(Petrolytic) – The American Petroleum Institute (API), in conjunction with OnLocation, Inc, published a report documenting the consequences of a leasing and development ban on US federal lands and waters.
The stated goal of the analysis “is to project the impact that stopping leasing and development on federal lands and offshore would have on oil and gas production, energy prices, the economy, employment and the American consumer through 2030”.

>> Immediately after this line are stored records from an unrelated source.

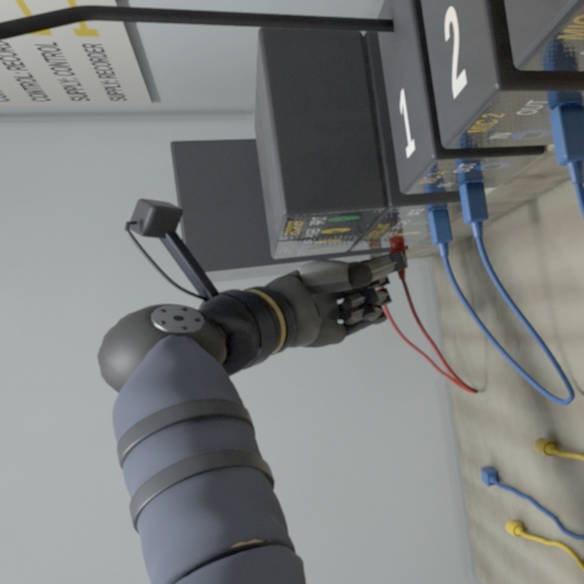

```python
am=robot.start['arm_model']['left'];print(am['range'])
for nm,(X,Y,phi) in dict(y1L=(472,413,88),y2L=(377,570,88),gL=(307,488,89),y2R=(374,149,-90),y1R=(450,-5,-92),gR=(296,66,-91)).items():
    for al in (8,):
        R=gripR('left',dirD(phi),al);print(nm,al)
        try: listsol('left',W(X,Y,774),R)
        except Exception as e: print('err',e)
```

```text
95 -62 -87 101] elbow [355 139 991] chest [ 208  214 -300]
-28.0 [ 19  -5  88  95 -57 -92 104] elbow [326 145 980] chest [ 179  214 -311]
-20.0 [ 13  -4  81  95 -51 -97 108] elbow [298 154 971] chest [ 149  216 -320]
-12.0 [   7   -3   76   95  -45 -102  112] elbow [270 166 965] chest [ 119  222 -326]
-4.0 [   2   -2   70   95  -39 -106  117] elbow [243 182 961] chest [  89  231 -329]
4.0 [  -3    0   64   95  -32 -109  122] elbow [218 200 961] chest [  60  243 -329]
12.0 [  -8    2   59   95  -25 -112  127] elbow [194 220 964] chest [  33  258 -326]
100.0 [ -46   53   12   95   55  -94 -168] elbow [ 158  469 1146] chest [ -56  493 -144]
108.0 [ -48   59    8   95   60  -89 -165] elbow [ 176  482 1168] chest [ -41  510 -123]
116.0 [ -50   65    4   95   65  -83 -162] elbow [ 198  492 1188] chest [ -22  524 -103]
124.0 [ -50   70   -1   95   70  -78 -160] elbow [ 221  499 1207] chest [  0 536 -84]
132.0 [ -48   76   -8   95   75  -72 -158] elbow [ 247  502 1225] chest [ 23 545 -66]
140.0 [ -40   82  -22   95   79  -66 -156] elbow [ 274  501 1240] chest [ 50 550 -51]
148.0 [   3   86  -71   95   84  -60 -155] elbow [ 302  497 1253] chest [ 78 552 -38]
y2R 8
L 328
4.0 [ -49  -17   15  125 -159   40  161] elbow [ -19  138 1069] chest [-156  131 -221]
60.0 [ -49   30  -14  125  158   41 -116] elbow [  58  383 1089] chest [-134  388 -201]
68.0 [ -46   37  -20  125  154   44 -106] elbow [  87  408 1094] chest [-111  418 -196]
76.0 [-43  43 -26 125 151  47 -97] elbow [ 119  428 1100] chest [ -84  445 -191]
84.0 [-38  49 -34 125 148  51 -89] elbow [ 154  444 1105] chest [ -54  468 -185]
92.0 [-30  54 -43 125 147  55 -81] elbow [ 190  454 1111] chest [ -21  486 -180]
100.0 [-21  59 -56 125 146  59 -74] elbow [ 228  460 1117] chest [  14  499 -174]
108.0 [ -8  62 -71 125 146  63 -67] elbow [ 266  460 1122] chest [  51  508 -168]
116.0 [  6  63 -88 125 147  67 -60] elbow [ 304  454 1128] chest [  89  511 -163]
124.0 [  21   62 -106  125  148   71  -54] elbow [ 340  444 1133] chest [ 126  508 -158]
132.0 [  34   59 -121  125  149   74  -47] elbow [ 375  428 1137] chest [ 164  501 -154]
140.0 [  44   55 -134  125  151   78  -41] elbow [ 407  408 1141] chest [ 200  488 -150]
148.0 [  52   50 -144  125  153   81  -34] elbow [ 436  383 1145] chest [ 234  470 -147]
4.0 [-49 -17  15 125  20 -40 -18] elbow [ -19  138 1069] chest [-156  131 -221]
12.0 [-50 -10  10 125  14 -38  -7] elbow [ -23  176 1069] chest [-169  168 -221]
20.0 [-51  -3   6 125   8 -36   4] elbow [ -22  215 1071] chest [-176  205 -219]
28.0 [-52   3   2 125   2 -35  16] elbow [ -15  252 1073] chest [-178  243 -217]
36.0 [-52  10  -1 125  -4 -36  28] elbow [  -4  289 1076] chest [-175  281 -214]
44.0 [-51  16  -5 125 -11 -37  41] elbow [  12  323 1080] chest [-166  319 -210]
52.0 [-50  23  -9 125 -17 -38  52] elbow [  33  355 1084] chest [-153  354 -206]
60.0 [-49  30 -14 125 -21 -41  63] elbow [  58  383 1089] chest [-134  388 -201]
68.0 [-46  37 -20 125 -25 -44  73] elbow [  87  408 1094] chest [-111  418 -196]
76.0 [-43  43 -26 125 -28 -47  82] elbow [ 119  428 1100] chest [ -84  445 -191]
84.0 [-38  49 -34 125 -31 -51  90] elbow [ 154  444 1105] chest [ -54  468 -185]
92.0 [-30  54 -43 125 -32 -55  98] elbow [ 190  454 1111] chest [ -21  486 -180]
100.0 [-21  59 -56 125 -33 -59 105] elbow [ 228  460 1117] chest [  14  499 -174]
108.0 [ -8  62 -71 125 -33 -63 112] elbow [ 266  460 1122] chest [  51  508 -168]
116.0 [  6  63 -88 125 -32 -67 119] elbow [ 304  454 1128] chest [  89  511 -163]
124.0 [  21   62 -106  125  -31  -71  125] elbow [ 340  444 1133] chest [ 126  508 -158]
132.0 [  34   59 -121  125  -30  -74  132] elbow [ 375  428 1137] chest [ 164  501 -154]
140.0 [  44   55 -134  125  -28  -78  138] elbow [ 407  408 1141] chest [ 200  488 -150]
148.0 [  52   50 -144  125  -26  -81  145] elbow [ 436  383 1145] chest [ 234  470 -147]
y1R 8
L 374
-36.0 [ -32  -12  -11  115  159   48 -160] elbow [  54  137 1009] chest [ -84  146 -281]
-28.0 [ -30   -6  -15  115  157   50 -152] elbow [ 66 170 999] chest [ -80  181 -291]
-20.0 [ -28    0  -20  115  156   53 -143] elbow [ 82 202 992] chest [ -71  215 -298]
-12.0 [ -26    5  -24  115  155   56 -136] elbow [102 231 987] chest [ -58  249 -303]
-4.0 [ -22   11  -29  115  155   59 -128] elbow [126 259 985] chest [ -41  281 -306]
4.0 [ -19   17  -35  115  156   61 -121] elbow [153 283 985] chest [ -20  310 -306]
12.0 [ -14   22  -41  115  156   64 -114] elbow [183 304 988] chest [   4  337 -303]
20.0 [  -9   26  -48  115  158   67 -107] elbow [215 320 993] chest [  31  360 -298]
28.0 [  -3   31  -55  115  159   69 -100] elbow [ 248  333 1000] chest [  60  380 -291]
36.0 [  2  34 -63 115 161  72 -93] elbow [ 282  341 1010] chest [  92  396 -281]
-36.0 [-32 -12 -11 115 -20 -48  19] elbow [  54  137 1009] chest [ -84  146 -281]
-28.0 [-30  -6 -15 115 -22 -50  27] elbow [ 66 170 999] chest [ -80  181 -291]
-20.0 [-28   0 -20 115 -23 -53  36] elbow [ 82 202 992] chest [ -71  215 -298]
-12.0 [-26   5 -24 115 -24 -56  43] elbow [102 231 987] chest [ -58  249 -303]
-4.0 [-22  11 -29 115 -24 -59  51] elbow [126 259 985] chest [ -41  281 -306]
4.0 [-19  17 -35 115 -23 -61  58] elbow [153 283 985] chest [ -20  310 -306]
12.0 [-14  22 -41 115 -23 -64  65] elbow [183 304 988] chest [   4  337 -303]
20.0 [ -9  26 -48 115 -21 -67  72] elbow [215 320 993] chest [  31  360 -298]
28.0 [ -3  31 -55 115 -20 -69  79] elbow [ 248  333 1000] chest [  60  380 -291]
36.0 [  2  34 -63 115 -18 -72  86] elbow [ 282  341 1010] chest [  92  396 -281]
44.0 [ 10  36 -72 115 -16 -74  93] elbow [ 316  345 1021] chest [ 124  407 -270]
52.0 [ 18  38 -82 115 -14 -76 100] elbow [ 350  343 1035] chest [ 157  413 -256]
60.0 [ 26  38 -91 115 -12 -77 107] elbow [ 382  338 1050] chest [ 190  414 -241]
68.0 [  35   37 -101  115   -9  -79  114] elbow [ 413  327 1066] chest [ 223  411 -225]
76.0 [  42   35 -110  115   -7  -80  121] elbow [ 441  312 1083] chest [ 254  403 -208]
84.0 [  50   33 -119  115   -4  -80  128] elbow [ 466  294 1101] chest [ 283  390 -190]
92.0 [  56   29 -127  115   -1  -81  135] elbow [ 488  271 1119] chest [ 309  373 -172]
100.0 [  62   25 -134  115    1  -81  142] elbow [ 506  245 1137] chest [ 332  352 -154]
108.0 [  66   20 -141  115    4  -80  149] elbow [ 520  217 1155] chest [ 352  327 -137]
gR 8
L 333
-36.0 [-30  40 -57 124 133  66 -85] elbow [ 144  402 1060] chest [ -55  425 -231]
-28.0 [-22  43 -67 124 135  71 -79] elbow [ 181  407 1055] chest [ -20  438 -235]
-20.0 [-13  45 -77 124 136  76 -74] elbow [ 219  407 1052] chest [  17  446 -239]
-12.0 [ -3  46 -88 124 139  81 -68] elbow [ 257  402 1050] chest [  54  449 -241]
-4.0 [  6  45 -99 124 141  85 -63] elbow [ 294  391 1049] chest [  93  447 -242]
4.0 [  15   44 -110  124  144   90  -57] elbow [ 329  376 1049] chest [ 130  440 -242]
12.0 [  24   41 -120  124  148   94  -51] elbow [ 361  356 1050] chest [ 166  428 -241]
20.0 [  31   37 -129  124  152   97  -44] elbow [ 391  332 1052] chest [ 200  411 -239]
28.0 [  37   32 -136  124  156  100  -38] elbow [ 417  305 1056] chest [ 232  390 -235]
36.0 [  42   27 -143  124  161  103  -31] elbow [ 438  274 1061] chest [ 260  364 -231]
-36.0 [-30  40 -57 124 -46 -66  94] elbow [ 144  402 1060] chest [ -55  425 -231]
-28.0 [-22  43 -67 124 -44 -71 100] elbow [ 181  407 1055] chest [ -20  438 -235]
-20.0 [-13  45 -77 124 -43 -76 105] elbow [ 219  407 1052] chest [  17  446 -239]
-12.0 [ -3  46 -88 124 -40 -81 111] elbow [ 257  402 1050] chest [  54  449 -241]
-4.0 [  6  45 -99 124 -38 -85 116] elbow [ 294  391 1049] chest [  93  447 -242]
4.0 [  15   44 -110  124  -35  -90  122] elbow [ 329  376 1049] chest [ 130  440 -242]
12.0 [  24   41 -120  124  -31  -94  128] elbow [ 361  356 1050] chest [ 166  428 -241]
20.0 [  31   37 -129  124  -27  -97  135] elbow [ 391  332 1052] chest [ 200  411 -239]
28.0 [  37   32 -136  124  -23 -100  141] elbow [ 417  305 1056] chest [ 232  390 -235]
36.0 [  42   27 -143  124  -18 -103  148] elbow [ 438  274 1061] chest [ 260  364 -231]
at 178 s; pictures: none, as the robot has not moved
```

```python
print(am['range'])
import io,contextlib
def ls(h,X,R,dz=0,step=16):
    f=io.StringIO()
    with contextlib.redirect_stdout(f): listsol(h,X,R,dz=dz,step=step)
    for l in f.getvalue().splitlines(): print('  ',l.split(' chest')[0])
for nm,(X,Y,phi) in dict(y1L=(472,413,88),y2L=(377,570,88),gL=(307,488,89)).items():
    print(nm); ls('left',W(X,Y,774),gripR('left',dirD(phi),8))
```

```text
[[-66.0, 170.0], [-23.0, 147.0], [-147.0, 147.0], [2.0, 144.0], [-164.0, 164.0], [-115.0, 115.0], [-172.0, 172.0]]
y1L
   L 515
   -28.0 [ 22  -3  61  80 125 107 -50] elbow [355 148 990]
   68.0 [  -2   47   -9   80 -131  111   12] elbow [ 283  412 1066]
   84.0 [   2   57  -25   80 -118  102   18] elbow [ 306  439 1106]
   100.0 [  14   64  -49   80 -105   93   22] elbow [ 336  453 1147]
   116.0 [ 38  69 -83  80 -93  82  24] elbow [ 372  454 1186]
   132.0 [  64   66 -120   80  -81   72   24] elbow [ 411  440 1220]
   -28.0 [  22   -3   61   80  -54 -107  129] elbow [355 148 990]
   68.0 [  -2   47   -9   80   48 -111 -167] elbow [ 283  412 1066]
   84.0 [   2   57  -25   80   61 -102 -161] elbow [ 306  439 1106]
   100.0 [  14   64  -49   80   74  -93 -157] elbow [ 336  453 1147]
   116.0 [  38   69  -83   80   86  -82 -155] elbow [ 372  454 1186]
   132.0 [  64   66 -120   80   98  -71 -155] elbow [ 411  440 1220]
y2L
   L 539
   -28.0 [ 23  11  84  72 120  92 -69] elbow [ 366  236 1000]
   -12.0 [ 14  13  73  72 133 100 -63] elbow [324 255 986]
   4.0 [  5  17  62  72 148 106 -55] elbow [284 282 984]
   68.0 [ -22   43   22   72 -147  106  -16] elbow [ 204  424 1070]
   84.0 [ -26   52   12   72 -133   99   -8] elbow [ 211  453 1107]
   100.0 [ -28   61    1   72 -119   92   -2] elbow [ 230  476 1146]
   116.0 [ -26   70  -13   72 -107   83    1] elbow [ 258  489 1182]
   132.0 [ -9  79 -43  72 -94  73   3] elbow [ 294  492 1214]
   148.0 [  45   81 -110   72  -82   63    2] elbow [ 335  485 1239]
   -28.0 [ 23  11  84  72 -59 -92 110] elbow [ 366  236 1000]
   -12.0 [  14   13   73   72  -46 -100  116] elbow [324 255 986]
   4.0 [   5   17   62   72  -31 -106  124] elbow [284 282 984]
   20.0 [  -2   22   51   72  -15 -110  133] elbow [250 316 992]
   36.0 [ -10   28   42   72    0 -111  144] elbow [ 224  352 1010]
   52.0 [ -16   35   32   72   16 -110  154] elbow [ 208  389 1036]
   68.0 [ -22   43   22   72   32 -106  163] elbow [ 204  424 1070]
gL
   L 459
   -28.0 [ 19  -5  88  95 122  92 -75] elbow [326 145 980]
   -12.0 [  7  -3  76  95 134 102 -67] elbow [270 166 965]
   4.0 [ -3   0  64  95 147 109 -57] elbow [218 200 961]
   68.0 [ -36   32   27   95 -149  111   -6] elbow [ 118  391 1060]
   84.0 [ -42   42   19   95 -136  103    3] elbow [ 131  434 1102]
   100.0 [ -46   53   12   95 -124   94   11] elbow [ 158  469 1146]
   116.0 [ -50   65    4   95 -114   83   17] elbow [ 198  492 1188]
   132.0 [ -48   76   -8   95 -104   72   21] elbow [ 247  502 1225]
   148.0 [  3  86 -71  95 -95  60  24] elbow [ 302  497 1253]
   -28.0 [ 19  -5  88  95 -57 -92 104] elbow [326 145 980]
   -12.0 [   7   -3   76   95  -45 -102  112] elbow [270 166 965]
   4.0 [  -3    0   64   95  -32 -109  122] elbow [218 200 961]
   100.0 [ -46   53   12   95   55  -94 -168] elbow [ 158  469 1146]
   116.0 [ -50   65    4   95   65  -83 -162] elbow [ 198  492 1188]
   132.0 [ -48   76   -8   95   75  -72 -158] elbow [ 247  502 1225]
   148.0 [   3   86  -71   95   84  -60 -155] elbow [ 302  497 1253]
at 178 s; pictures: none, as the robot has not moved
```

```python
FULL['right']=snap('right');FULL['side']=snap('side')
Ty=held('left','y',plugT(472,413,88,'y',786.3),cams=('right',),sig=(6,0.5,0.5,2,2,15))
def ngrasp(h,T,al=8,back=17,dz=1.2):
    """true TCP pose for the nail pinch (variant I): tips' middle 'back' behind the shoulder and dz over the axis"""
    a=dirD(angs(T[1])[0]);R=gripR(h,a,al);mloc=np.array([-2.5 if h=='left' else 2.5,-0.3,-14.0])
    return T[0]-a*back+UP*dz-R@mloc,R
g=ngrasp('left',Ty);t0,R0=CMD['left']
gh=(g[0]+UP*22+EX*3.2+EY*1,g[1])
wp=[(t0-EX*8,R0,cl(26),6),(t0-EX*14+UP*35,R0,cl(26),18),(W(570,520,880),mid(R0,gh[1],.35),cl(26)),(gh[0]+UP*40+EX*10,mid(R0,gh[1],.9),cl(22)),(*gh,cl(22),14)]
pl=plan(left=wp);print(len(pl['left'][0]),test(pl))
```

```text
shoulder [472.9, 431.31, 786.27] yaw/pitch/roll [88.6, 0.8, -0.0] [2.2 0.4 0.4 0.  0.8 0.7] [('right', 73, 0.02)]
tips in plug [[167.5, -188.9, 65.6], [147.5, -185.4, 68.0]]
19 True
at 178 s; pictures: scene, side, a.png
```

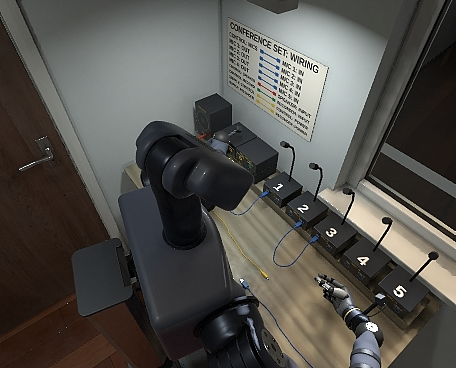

The key highlights are as follows:
Energy Security Impacts
- U.S. oil imports from foreign sources could increase by 2 million barrels a day by 2030
- Annual U.S. natural gas exports could decrease by 800 billion cubic feet by 2030
- U.S. offshore natural gas and oil production could decrease by 68% and 44% respectively
- U.S. GDP could decline by a cumulative $700 billion by 2030
- Nearly 1 million jobs could be lost by 2022
- U.S. households could spend a cumulative $19 billion more on energy by 2030
- Over $9 billion in government revenue could be at risk
- National U.S. CO2 emissions could increase by an average of 58 million metric tons and keep rising to represent a 5.5% increase in the power sector by 2030
- Current transition from coal to natural gas could be delayed, keeping half the coal capacity that would otherwise be retired by 2030
- Total U.S. coal use could increase by 15% by 2030
The full presentation is available here.
Oil & Gas Weekly Stats
- WTI open: $37.32/bbl
- Brent open: $39.78/bbl
- Natural gas open: $2.31/Mmbtu
- Crude oil refining -1,100 kbopd to 12.8 mmbopd (week of Sept 4)
- US crude oil imports +500 kbopd to 5.4 mmbopd (week of Sept 4)
- US commercial crude inventories +2.0 mmbbl to 500.4 mmbbl (week of Sept 4)
- US active oil rigs -1 to 180
- US active gas rigs -1 to 71
- Int’l active rigs at 747 (Canada at 52)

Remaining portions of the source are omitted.